Step 1: Materials required
- empty metal heater housing
- mini-itx motherboard
- 160 gb hard drive
- 300w power supply
- DVD combo writer
- wireless PCI card
- momentary switch
- two LEDs for the front panel
- two IDE cables
- internal speaker
- 1gb PC2700 memory (maximum for this motherboard)
- software (operating system, hardware drivers, application software)
- miscellaneous nuts, bolts, and washers
The tools used were:
- drill & bits
- jig saw with a metal cutting blade
Step 2: Determine layout
Since the heater housing came apart in two separate pieces (front and back half), I had plenty of room to work, even though when assembled very little space was wasted.
Please note that the parts shown in the photo are for reference only, and not the actual parts I used (a mini-itx board is significantly smaller than the ATX board shown).
Step 3: Install the power supply
I first covered the side of the housing where the power supply was to be mounted with tape to prevent the shoe of my jig saw from scratching the paint, then I marked the exact dimensions of the required cut-out onto the tape using a fine line marker (1st photo).
Because the corner of the heater housing was curved, I had to make a wooden spacer to go between the power supply and the opening. I made a paper template and drew the spacer onto a piece of 3/8ths inch plywood (photos 3 & 4). I cut out the spacer and sanded the lower corner to match the curve of the heater housing. Next, I tested the fit and kept modifying the curve until everything fit snugly (photo 4).

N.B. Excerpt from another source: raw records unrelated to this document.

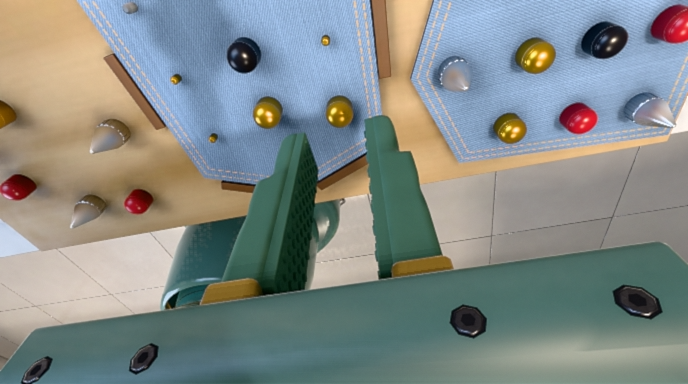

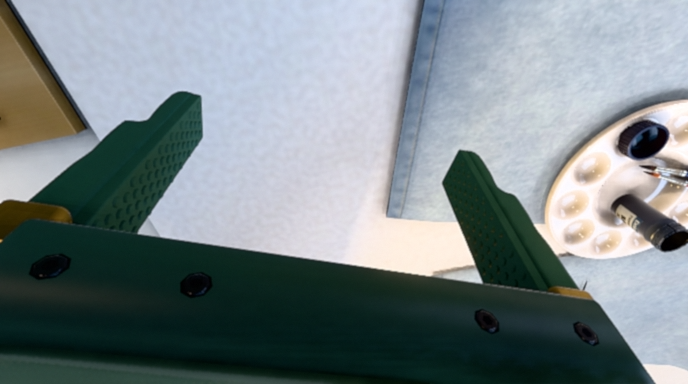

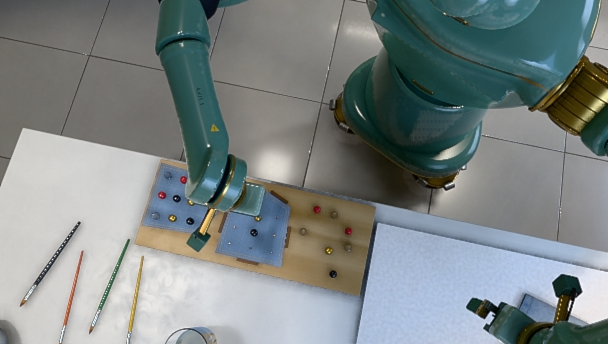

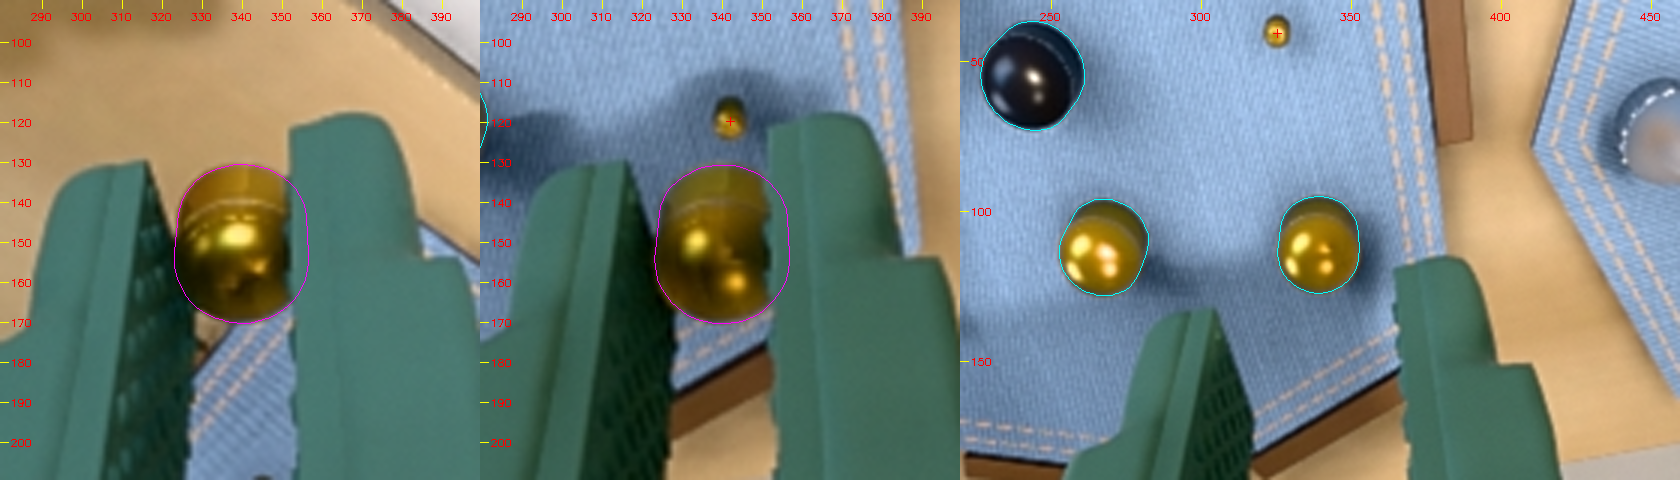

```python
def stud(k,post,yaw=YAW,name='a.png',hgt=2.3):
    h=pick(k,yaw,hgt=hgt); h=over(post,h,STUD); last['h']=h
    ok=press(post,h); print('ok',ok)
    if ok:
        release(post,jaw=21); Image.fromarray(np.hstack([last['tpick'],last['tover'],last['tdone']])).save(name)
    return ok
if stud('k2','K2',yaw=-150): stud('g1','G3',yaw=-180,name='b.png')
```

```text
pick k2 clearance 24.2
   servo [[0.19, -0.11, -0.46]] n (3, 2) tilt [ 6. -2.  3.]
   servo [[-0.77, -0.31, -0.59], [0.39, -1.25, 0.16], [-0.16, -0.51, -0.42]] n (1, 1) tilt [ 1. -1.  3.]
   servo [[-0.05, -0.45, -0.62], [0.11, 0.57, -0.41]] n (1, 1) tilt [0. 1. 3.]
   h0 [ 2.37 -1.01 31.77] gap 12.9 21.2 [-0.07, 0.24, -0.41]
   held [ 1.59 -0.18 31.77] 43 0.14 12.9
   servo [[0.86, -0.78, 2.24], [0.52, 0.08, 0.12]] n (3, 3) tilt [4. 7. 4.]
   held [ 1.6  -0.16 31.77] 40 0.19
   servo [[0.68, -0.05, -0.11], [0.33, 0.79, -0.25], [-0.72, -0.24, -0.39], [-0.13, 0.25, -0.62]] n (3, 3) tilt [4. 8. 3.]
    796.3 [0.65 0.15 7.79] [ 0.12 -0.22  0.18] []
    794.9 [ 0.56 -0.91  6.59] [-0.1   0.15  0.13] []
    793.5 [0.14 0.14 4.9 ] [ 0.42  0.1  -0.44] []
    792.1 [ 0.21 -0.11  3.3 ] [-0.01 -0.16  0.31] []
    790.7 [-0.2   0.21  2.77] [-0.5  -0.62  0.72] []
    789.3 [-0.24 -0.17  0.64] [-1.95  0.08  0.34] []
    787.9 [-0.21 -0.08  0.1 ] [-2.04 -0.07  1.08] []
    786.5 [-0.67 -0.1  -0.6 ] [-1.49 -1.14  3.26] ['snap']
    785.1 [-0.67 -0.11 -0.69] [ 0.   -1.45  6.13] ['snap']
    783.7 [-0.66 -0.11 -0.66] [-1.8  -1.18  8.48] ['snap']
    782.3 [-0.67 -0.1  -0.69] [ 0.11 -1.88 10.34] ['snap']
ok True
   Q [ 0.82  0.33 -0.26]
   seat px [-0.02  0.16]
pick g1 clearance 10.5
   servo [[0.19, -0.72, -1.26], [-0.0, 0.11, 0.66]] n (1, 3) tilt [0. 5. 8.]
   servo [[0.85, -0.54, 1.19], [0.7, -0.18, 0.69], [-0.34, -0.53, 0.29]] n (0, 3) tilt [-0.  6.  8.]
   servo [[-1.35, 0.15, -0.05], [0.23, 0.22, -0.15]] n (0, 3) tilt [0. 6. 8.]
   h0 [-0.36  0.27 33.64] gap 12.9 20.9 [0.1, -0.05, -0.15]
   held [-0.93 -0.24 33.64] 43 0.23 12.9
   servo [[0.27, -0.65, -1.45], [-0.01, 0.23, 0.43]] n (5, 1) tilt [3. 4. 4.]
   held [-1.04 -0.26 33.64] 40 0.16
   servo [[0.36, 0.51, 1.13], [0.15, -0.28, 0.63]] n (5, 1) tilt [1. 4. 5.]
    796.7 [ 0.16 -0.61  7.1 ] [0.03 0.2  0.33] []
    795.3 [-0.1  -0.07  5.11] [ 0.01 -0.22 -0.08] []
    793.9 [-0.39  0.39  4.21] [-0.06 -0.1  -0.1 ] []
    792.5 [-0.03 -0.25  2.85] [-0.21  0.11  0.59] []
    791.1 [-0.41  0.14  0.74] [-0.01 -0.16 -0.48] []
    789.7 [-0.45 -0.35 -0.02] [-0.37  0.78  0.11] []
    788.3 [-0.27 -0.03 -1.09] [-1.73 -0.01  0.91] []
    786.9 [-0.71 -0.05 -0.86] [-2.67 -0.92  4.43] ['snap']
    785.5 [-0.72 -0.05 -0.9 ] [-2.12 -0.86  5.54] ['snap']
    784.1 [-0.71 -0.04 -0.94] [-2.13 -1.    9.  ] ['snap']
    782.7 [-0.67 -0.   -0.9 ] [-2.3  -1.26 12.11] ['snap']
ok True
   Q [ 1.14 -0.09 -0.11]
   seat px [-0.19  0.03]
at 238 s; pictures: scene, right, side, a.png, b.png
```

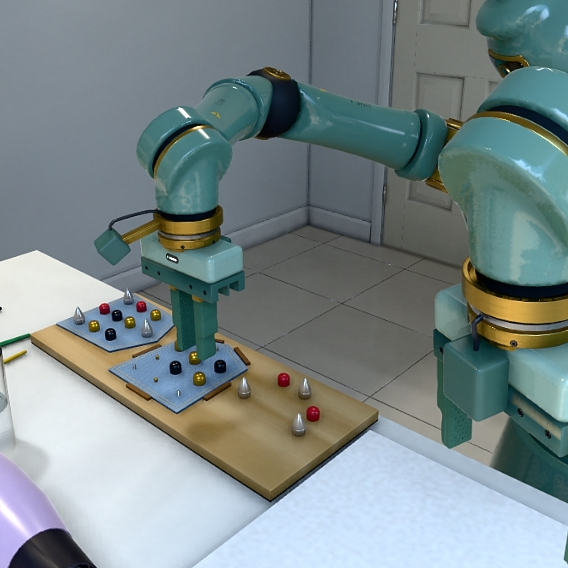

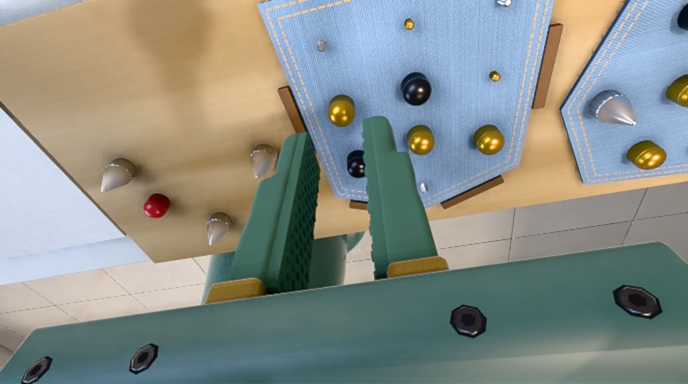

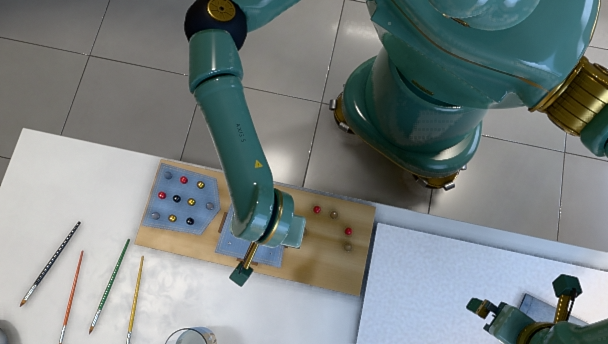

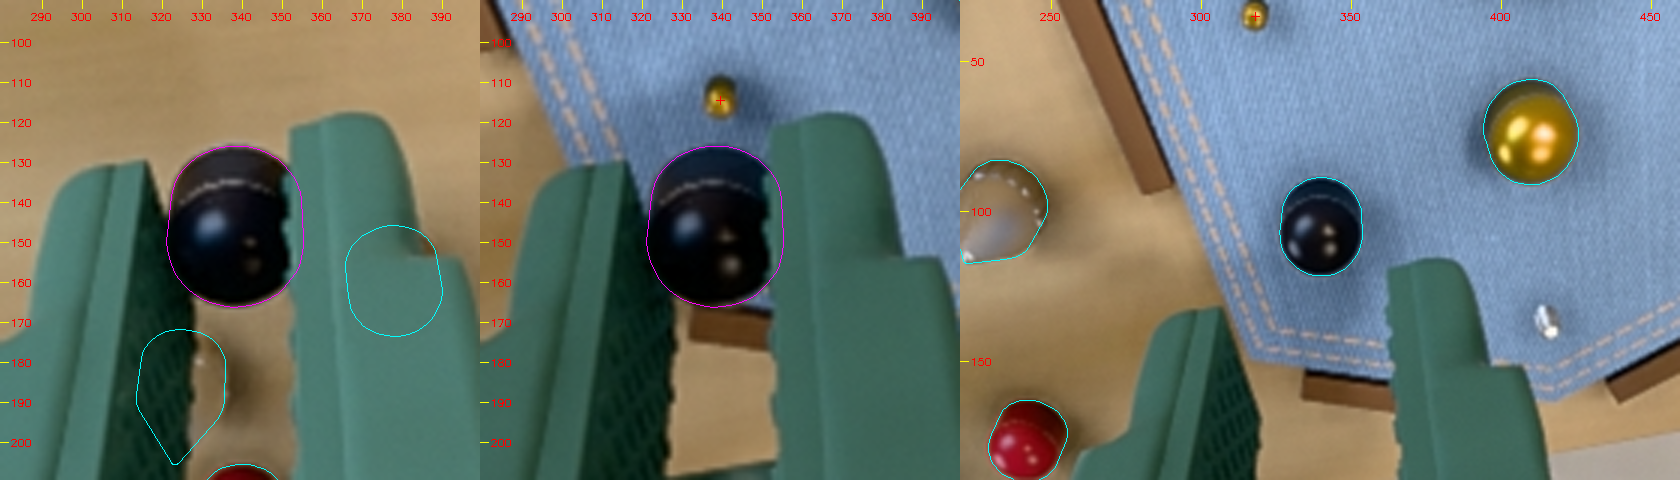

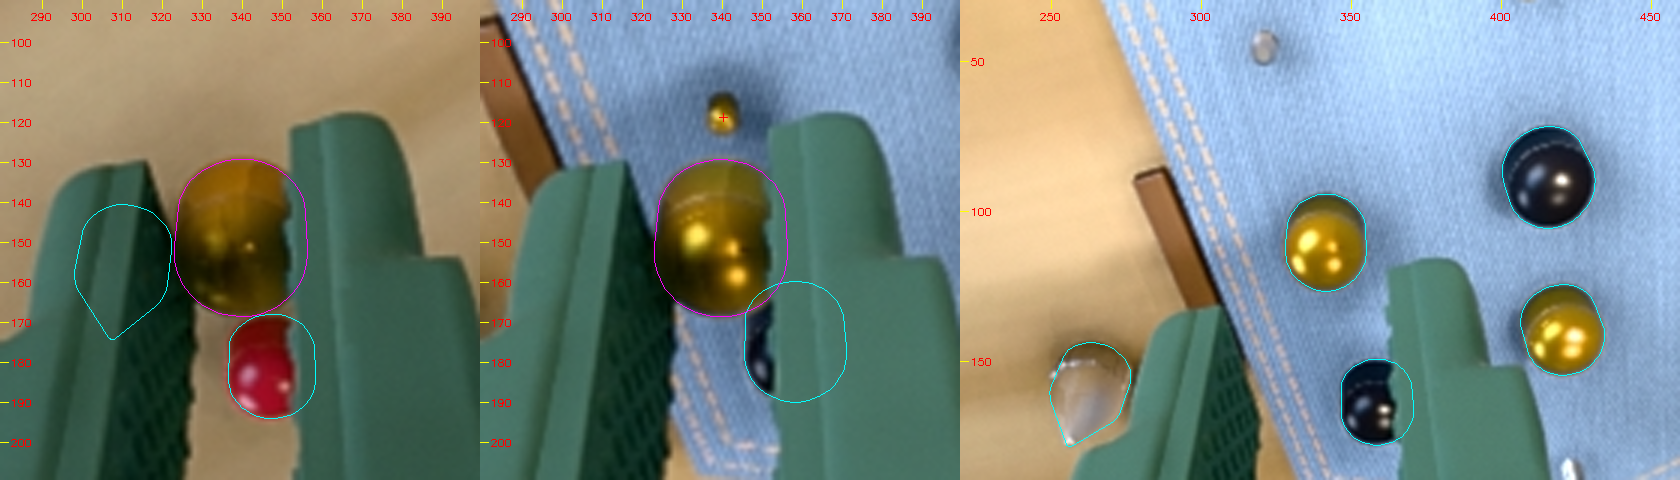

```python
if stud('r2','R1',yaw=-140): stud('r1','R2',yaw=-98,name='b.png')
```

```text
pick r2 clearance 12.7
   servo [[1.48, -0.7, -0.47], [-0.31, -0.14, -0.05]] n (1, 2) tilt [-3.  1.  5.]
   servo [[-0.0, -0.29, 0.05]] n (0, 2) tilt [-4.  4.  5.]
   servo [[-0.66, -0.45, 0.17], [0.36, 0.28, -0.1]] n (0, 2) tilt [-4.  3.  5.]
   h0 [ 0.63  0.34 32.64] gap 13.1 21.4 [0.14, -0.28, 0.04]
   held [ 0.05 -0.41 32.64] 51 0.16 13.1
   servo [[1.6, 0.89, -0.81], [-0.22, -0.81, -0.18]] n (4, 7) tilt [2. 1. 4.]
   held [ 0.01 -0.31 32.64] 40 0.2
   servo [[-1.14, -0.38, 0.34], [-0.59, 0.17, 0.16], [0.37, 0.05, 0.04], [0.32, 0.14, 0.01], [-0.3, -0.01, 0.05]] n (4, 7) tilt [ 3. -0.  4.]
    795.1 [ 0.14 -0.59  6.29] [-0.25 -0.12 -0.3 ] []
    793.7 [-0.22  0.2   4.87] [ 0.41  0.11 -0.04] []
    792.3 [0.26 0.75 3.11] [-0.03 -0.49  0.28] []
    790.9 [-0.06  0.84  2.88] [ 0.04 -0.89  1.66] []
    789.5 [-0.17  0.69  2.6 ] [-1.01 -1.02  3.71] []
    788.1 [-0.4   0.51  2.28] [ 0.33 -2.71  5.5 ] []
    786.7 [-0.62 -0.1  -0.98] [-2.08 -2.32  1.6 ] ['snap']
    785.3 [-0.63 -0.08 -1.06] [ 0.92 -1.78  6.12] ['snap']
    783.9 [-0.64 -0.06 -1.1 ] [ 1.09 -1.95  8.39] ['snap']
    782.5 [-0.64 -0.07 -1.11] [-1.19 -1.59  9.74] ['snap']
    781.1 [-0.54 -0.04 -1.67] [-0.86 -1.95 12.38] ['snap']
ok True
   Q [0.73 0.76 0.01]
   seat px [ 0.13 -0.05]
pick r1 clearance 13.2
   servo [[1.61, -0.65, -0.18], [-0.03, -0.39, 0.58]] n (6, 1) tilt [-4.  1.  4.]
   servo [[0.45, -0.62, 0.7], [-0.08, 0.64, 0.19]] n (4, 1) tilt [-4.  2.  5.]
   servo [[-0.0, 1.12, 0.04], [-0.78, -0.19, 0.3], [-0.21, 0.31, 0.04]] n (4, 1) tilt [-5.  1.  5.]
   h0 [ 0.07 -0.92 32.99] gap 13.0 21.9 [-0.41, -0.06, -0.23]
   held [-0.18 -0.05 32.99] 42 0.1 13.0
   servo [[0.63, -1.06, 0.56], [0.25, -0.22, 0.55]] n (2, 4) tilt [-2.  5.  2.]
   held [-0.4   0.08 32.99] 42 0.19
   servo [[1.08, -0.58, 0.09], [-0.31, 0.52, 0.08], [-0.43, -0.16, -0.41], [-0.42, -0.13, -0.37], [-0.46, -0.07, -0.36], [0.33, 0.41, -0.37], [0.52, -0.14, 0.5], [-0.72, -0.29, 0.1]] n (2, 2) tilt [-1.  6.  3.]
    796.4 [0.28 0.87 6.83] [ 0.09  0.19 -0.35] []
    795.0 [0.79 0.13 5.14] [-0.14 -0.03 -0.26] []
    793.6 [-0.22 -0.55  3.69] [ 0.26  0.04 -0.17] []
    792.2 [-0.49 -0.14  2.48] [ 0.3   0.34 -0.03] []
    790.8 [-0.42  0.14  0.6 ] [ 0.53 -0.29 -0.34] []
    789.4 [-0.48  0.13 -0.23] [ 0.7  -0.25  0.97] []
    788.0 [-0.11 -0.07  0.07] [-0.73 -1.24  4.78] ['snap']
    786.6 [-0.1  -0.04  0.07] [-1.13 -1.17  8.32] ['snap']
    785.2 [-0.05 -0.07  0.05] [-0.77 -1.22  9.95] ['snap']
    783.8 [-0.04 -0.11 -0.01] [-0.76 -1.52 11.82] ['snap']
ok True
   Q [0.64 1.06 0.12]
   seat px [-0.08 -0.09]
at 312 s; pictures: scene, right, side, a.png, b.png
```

Then I painted the spacer black and set it aside to dry.
Step 4: Install the motherboard & memory
I mounted the motherboard on some wood shims that I carefully sanded until the fit was perfect, then I attached the wood shims to the housing with screws, and then attached the motherboard to the shims using the board's mounting holes (photo 2).
By now the spacer for the power supply was dry, so I also mounted it (photo 3).
Step 5: Install the optical drive
Step 6: Install the hard drive
Step 7: Install the wireless card
Step 8: Connect everything
Next I attached an internal speaker (photo 2) and wired it to the motherboard. I also installed a case fan (photo 2).
The final step was to connect all the other cables (IDE cables for the hard drive and optical drive, and power cables).
Step 9: Put the halves back together
Step 10: Load the operating system, updates, and software
This turned out to be a pretty slick little computer. It is quiet and takes up very little space. It's motherboard uses a fairly low-powered processor so it certainly isn't a gaming machine, but it works very well for email, surfing the web, word processing, and submitting Instructables!
This is the third computer I've built where I engineered the housing from scratch, but it is the first one I've done in an all metal housing. Assembling the parts for a computer and installing them in a computer case is not a difficult task -- the challenge comes when you put the parts into something that wasn't designed to hold them. With a careful approach to layout and careful cutting of the required cut-outs, however, this can be a fun and interesting challenge.